Question

How many numbers are there containing 2 digits?

Answer 1

Hint:
Here, we will use the concept of arithmetic progression to solve the question. The number of 2 digit numbers can be written in the form of an A.P. We will use the formula for $$n^{\mathrm{t}\mathrm{h}}$$ term of an A.P. and simplify the equation to get the number of terms in the A.P. and hence, the number of 2 digit numbers.
Formula Used: The $$n^{\mathrm{t}\mathrm{h}}$$ term of an A.P. is given by the formula $$a_n=a+\left(n-1\right)d$$, where $$a$$ is the first term of the A.P., $$d$$ is the common difference, and $$n$$ is the number of terms in the A.P.

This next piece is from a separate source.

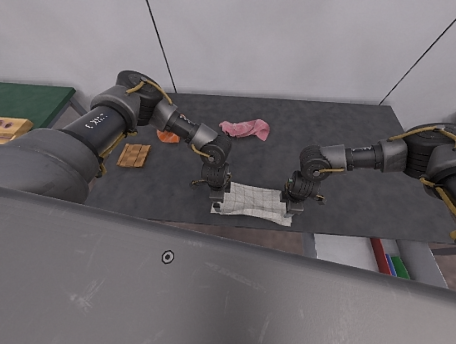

Complete step by step solution:
An arithmetic progression is a sequence where the difference of every two consecutive numbers is a fixed constant.
We will use the formula for $$n^{\mathrm{t}\mathrm{h}}$$ term of an arithmetic progression to find the number of 2 digits numbers.
Let the number of 2 digit numbers be $$n$$.
We know that the first 2 digit number is 10 and the last 2 digit number is 99.
The second 2 digit number is 11.
The third 2 digit number is 12.
Therefore, we get the sequence of 2 digit numbers as
10, 11, 12, ……, 99
We can observe that the sequence forms an arithmetic progression with first term 10 and the last term 99.
First, we will find the common difference of the A.P.
The difference between any two consecutive terms of an A.P. is said to be its common difference.
Therefore, we get
Common difference, $$d=11-10=1$$
Now, the $$n^{\mathrm{t}\mathrm{h}}$$ term of an A.P. is given by the formula $$a_n=a+\left(n-1\right)d$$, where $$a$$ is the first term of the A.P., $$d$$ is the common difference, and $$n$$ is the number of terms in the A.P.
Substituting $$a=10$$, $$d=1$$, and $$a_n=99$$ in the formula, we get
$$99=10+\left(n-1\right)1$$
We will simplify this equation to get the number of terms in the A.P.
Subtracting 10 from both sides of the equation, we get
$$\begin{array}{l}\Rightarrow 99-10=10+\left(n-1\right)1-10\\ \Rightarrow 89=n-1\end{array}$$
Adding 1 on both sides of the equation, we get
$$\begin{array}{l}\Rightarrow 89+1=n-1+1\\ \Rightarrow 90=n\end{array}$$
Thus, the number of terms in the A.P. 10, 11, 12, ……, 99 is 90.

$$\therefore$$ There are 90 numbers containing 2 digits.

Note:
We can also solve the question using an alternate method.
The last 2 digit number is 99.
We know that there are 99 numbers between 1 and 99, both included.
The numbers 1, 2, 3, 4, 5, 6, 7, 8, 9 are 1 digit numbers.
Therefore, the number of 2 digit numbers is the difference between the numbers between 1 and 99, and the number of 1 digit numbers.
Thus, we get
Total number of 2 digit numbers $$=99-9=90$$
Therefore, there are 90 numbers containing 2 digits.